INS is recognized as a multifaceted center involved in the processing and modulation of pain (Starr et al., 2009). The shock-evoked insular response found in the analysis combining the pain and fear face conditions (vs neutral) was used as an ROI seed (XYZ = −35, 0, 6, see Table 3). A PPI was then conducted to investigate the INS functional connectivity in response to noxious shocks following the observation of pain and fear vs neutral, and pain vs fear. When pain and fear were taken together vs neutral, the PPI analysis revealed stronger co-activation in the pre-central gyrus, cerebellum, STG, SMG and MTG intracalcarine cortex and lateral occipital cortex (Table S1). The pain alone vs neutral contrast resulted in stronger co-activation in the pre-central, right thalamus, bilateral medial orbitofrontal, left ACC, right INS and right pre-central (Table S2). The fear alone vs neutral contrast showed activation in the right SPL, right cerebellum IV and V, right lingual gyrus and vermis IV and V (Table S3). Pain vs fear contrast revealed stronger co-activation to pain in the left anterior MCC (Figure 7-red; Table 5A). The reverse (fear vs pain) resulted in activation in cerebellum lobule I–IV, vermis IV–V, right thalamus, right temporal fusiform gyrus, temporal occipital cortex, MTG and bilateral lingual gyrus (Figure 7 blue; Table 5B).

Fig. 7.

Fig. 7.

PPI analysis. The seed was the left INS. Contrasts show activation correlated with the activation of the insula moderated by the type of facial expressions that preceded the shock (Pain > Fear is red and Fear > Pain is Blue). The color bar indicates Z-Score. The activation map was cluster-corrected for multiple comparisons using GRF (P < 0.05). Peak coordinates are reported in Table 5.

Table 5.

Brain activation result of PPI analysis with the seed in the left insula

Z-value X Y Z Anatomical label
A)Pain vs Fear
3.83 −2 8 32 Mid ACC
B)Fear vs Pain
5.24 42 −84 12 Right temporal occipital
4.18 −10 −42 −20 Left cerebellum I–IV
4.06 32 −28 −26 Right fusiform
4.33 23 −40 −12 Right lingual gyrus
3.84 10 −22 2 Right thalamus
3.61 −2 −54 −10 Vermis IV–V

Discussion

In this study, we showed that observation of pain and fear facial expressions facilitated spinal processing of nociceptive signals, measured by the NFR, and increased pain ratings following a noxious shock. Pain ratings following the observation of a fear expression were also significantly higher than ratings following the observation of a pain expression. Contrasting the effect of pain observation with fear observation (with or without shocks) did not result in stronger activation in areas that are part of the commonly known pain network.
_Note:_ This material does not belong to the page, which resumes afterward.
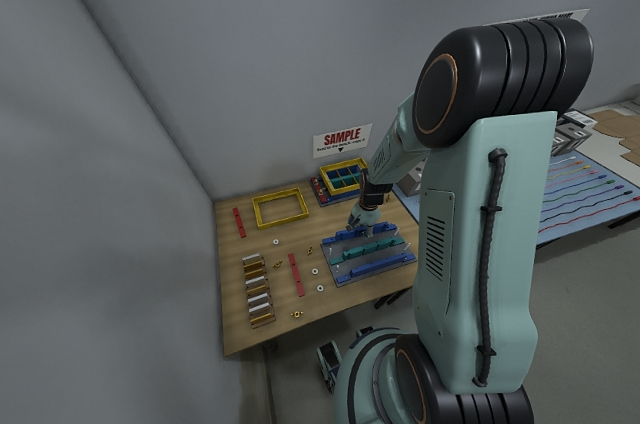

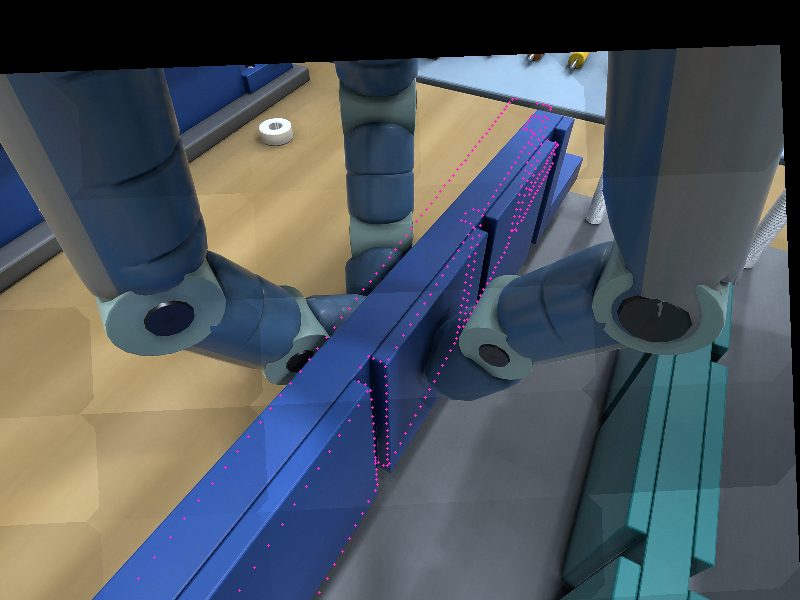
These results provide support for the motivational priming account (Lang, 1995) as they suggest that the facilitation of responses to pain is not specific to the observation of pain. The observation of pain or fear expressions can result in the activation of a network in the observer’s brain that leads to elevated pain perception. However, the PPI analysis suggests some differential changes in connectivity, which may reflect the activation of distinct pain modulatory pathways following the observation of pain and fear faces.

Brain response to the observation of emotional expressions

The brain responses to emotional expression (without a shock) were similar to those reported in many previous studies and meta-analyses (Simon et al., 2006; Jauniaux et al., 2019). When contrasting fear and pain against neutral expressions, we observed activation in the MCC, an area suggested to be involved in the processing of general negative stimuli like pain and disgust in previous studies (Benuzzi et al., 2008). A stronger response to fear and pain expressions was also found in the pre-central gyrus, precuneus, ventral premotor cortex, bilateral MTG and fusiform gyrus, areas previously involved in the processing of dynamic emotional expressions (Sato et al., 2004). Results also showed activation in the IFG, an area suggested to be involved in the interpretation of emotional facial expressions (Budell et al., 2010, 2015). Contrasting pain vs fear expressions revealed activation in posterior brain areas such as the cuneal cortex, which is responsive to negative emotion (Kumfor et al., 2013), as well as in the SPL and cerebellum—areas reported to be engaged in action preparation (Schraa-Tam et al., 2012; Engelen et al., 2018). Contrasting fear vs pain revealed activation of the ITG and INS, which are known to be interconnected to the amygdala (Aggleton et al., 1980) and regions like the IFG, which are known to be responsive to threat-induced anxiety (Gold et al., 2015). These findings are consistent with distributed brain responses to emotional facial expressions, with pain and fear expressions being associated with partly dissociable networks.

Brain responses to pain

Brain responses to pain stimulations were highly consistent with previous studies (Duerden and Albanese, 2013). When pain and fear observations were considered together, the contrast vs neutral expression revealed stronger shock-evoked activation in the network involved in the processing of sensory and pain information (Wiech and Tracey, 2009), including the PCL, aMCC, INS and the amygdala. Contrasting the brain response to shock following the observation of pain or fear vs neutral showed recruitment of similar networks in the brain involving areas such as the INS and MTG, which implies that those shock-evoked responses were stronger following pain and fear faces. When a direct contrast comparing the brain response to shock following pain observation vs fear observation was made, no significant activation was observed in the areas traditionally known to be a part of the network involved in the processing of pain. This finding may suggest that observation of negative emotion primes harm-avoiding behavior by facilitation of internal processing of the pain-related signal, which cannot be explained simply by a sensorimotor resonance process that is specific to pain.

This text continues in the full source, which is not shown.